Since the commissioning of the building on the 20th of April 2013, the Rock Cathedral in Lekki, Lagos, has been a tourist attraction. The massive structure has hosted weekly tours of its outstanding facilities and welcomes over 14,000 Christian worshippers every Sunday at full capacity (plus overflow). Apart from the main 10,000-seater auditorium, there are multi-purpose halls, a 500-seater Prayer Chapel, a Gymnasium, a Cafeteria/Restaurant that seats over 200 persons, two recording studios, several offices, a fully functional clinic, and other facilities.
The building is roofed at different levels. The roofs were made from long span aluminum roofing sheets placed on concrete slabs and laid to slope. The roof decks are concealed from view with a concrete fascia, and the main entrance is celebrated with a polycarbonate barrel vault covering. There are also four security posts, and a Service Yard comprising 4 large generator bays, a water treatment facility, a sewage treatment facility and a Facility Management office with sleeping quarters. The main building goes up to four floors, and the parking lots can take up to 1,343 cars (excluding off-road parking), including disabled parking spaces.
Thanks to BIM, this architectural edifice now exists permanently in a virtual database. The client (HOUSE ON THE ROCK) approached ATO Architects in 2018 to do complete as-built documentation of its facilities. This was done to provide a more realistic dataset to guide their in-house facility management team and showcase parts of the building with potential for further development.
The building was originally designed by ACCL Architects and the client provided us with the detailed design drawings available in their archives. We then used scan-to-BIM technology to document the 32000sqm Cathedral sitting on a land area of about 3 hectares. We generated a point cloud model with about 8.3 million points or 30MB Point cloud data using Autodesk Recap, which captured every single detail of the building’s exterior. The point cloud then served as virtual reference material for a detailed BIM Model in Revit from which space, walls, door, window, and curtain wall schedules were automatically extracted.
Using a DJI Mavic Pro drone, about a hundred photographs of the building were taken from strategic points around it’s perimeter. In less than 30 minutes, the images had been captured, and we exported them into the photogrammetry application (Recap) for processing in the cloud.
The reality capture for the exterior of the building was processed seamlessly. However, a challenge presented itself when it came to documenting the main auditorium. It was easy enough to confirm the smaller spatial dimensions using laser measuring tools, but the height and depth of the main auditorium exceeded the distance limits on the device. Also, with photogrammetry, limitations presented themselves in the form of walls with no distinguishable features, windows/glass surfaces, and reflective surfaces. We used the drone inside the auditorium (after safety measures had been implemented) to capture images for the photogrammetry. The results of the interior model were not as good as that of the exterior, but the measurements taken from the model were still accurate enough to provide a firm basis for the Revit model, supplemented by measurements taken on-site on smaller references.

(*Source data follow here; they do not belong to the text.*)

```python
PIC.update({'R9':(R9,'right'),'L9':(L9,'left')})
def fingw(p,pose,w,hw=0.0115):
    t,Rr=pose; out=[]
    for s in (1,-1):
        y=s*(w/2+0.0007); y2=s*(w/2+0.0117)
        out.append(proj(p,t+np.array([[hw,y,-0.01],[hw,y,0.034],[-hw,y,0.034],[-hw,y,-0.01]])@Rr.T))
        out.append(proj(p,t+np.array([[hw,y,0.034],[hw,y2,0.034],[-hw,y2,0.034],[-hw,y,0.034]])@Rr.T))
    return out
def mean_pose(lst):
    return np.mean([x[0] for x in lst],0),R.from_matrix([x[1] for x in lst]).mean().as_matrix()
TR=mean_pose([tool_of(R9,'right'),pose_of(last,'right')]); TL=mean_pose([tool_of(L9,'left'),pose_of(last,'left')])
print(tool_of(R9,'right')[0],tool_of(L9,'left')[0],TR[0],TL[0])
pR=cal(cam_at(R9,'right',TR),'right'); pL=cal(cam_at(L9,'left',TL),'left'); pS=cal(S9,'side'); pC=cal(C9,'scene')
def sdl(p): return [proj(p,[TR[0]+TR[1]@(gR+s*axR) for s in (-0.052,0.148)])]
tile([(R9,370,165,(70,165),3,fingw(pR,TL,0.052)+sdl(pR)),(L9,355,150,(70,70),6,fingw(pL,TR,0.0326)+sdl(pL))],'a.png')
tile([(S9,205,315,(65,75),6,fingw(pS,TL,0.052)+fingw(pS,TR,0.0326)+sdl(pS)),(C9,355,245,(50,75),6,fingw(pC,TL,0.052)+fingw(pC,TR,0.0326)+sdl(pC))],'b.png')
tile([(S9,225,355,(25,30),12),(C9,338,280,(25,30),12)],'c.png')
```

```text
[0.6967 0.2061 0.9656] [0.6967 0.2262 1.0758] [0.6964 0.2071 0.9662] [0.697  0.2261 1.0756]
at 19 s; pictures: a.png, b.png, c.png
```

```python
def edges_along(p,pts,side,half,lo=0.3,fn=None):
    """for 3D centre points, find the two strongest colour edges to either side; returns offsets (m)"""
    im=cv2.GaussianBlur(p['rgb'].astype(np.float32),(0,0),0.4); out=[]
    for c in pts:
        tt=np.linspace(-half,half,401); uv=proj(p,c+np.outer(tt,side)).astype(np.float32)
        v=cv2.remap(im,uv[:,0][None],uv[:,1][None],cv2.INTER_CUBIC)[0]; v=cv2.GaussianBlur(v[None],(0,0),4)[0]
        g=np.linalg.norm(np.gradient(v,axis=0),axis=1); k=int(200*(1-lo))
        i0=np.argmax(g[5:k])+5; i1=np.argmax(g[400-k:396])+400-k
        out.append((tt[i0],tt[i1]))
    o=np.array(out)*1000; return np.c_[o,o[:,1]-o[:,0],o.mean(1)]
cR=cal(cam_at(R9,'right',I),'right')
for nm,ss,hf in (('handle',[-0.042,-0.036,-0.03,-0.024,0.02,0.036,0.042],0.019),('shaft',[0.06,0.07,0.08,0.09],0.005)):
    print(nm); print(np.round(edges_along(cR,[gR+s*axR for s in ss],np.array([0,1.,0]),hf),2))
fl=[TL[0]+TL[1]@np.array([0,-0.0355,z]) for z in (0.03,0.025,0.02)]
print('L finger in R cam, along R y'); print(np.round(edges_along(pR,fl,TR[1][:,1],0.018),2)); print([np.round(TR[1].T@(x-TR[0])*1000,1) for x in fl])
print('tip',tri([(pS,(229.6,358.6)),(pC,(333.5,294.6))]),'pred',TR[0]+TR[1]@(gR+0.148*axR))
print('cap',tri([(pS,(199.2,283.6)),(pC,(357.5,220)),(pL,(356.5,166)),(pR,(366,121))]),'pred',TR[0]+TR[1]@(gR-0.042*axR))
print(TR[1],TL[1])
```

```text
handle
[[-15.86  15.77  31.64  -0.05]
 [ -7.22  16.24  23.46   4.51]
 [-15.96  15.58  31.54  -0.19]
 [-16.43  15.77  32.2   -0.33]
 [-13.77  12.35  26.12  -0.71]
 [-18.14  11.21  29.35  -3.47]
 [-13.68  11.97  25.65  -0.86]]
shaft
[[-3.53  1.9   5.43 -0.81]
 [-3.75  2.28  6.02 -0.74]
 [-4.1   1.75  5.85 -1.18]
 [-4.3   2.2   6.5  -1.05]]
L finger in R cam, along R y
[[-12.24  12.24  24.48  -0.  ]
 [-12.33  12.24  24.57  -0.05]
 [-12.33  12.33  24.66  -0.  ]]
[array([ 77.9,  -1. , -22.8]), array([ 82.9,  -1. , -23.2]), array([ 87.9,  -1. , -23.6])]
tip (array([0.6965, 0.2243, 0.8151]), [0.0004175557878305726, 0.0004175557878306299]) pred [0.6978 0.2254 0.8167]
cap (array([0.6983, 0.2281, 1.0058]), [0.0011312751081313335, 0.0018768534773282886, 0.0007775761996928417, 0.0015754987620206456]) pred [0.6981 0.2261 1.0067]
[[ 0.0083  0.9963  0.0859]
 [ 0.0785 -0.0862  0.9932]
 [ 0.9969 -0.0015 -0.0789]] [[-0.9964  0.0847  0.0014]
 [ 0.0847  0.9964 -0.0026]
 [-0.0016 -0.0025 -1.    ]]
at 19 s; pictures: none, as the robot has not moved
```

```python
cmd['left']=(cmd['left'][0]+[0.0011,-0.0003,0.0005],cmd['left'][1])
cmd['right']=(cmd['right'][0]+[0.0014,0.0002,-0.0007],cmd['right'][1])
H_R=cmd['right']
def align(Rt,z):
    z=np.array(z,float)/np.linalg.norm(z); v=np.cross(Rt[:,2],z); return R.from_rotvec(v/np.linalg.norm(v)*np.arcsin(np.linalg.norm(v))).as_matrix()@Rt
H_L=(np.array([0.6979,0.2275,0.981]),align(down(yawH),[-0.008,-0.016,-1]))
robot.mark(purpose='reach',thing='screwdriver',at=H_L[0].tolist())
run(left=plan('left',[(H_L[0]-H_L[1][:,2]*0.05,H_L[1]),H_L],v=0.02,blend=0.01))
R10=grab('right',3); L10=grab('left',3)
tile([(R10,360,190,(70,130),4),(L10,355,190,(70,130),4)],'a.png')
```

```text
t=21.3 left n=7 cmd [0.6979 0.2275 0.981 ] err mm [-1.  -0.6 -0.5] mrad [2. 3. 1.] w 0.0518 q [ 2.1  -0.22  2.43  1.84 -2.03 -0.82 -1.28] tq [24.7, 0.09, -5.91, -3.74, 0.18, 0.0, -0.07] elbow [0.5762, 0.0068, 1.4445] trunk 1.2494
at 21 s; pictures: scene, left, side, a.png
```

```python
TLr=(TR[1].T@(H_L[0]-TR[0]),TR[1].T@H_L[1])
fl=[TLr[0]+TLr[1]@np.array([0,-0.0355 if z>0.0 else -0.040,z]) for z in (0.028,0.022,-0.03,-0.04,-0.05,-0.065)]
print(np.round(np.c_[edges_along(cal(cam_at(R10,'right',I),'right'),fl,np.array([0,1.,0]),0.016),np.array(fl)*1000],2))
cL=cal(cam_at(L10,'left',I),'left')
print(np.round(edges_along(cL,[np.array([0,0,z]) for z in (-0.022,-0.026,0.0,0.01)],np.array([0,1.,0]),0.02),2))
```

A project of this size needed multiple people accessing it at the same time, and so worksets needed to be created at the start of the project, with the project team collaborating real-time over our local server.
Scan-vs-BIM Comparison
Our mission was to automate the as-built documentation to the very best of our ability and we were impressed with the results, accompanied by a series of lessons learned and opportunities for improvement in future projects identified. A full documentation report with schedules and 3D visualizations were handed over to the client. There is still room for improvement in the full lifecycle management of buildings using BIM, but this experience revealed just how much is possible once we can lean into the BIM methodology. In the future, we hope to be able to move the point cloud model into a VR environment where people can partake in 360 virtual tours of the Cathedral.
As we strive to be the leading providers of environmental design solutions in West Africa, leveraging BIM technology is at the core of our execution strategy. We look forward to collaborating with partners who share our drive and enthusiasm to do more with technology within and outside the AEC industry. We are grateful to the client, HOUSE ON THE ROCK, for the remarkable opportunity.